Kein positiver EU-Bericht für Bosnien

Bosnien-Herzegowina kann nach Angaben der neuen Leiterin der staatlichen Direktion für EU-Eingliederung, Nevenka Savic, auch heuer nicht mit einem positiven EU-Fortschrittsbericht rechnen.

Savic sagte für die Tageszeitung “Nezavisne novine” am Freitag, dass sich ihre Erwartungen auf die Daten stützten, welche die Direktion der Europäischen Union zugestellt habe. Die Bekanntgabe des Fortschrittsberichtes wird den Ankündigungen nach in Brüssel am 14. Oktober erwartet.

Savic hat Anfang dieser Woche das neue Amt übernommen, nachdem die erst im August bestellte Direktionsleiterin Lidija Topic zurückgetreten war. Zuvor war der Führungsposten in der Direktion ein Jahr lang vakant.
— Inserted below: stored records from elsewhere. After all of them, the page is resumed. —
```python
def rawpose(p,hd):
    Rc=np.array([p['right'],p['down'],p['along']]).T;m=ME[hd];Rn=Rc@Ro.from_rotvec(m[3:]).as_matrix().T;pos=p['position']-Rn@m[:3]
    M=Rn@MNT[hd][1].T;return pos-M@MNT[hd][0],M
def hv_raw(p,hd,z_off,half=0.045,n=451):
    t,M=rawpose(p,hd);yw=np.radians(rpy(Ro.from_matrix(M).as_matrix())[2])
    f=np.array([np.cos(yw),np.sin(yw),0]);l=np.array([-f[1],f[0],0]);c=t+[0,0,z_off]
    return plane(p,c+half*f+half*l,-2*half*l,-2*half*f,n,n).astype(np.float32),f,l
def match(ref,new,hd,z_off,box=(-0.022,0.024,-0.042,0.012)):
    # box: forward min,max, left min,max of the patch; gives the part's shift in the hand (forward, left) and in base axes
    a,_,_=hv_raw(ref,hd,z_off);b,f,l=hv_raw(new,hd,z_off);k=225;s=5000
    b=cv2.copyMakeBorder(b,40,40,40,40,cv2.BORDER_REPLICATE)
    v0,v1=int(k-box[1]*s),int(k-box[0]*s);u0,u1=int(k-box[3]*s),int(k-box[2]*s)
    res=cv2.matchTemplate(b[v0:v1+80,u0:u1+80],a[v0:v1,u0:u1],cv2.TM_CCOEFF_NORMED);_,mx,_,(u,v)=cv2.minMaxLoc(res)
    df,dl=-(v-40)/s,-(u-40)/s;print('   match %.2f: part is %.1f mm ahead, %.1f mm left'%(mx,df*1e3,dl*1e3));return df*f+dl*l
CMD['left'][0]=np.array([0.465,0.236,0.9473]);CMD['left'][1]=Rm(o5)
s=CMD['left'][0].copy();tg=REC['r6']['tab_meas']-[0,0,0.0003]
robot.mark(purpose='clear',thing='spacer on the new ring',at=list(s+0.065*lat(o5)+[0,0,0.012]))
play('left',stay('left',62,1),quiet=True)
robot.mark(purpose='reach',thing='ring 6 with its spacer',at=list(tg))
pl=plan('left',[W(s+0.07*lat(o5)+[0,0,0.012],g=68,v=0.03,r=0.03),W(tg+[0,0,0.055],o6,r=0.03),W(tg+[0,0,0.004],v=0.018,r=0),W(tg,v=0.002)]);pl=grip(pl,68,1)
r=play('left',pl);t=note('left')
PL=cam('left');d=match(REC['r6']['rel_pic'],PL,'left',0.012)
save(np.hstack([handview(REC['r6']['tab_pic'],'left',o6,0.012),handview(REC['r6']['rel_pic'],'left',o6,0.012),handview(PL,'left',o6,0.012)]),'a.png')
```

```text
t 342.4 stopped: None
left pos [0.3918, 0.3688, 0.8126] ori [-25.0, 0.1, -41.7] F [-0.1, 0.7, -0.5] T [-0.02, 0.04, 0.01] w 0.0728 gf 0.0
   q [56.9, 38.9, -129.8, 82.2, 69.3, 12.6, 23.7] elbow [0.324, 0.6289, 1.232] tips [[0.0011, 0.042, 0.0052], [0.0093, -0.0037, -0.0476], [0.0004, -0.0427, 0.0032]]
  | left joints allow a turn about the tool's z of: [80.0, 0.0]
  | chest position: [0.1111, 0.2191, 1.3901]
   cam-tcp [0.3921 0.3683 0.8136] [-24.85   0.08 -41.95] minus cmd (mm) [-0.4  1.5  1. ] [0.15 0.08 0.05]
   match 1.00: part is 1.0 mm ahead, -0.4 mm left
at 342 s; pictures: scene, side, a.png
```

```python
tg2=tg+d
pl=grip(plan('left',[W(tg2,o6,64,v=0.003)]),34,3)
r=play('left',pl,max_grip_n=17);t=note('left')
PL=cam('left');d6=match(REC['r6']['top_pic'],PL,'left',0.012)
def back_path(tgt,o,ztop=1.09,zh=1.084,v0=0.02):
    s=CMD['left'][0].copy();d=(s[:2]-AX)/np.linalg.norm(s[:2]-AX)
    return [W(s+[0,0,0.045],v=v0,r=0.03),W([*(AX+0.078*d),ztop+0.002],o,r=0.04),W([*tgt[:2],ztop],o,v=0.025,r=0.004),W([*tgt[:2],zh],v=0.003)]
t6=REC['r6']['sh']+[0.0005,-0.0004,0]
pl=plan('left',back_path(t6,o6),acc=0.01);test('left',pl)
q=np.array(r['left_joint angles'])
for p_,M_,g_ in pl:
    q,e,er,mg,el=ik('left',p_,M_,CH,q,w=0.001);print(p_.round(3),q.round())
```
Der Grund lag unter anderem auch im Schlüssel, nach welchem in Bosnien-Herzegowina wichtige Posten unter den drei Staatsvölkern – Bosniaken (Muslime), Serben und Kroaten – aufgeteilt werden.

Die Europäische Union hatte im vorjährigen Fortschrittsbericht politische Stagnation in Bosnien-Herzegowina diagnostiziert. Die EU-Kommission hat im Juli wegen nicht erfüllter Voraussetzungen zunächst auch keine Visa-Liberalisierung für Bosnien-Herzegowina ab Anfang nächsten Jahres vorgeschlagen.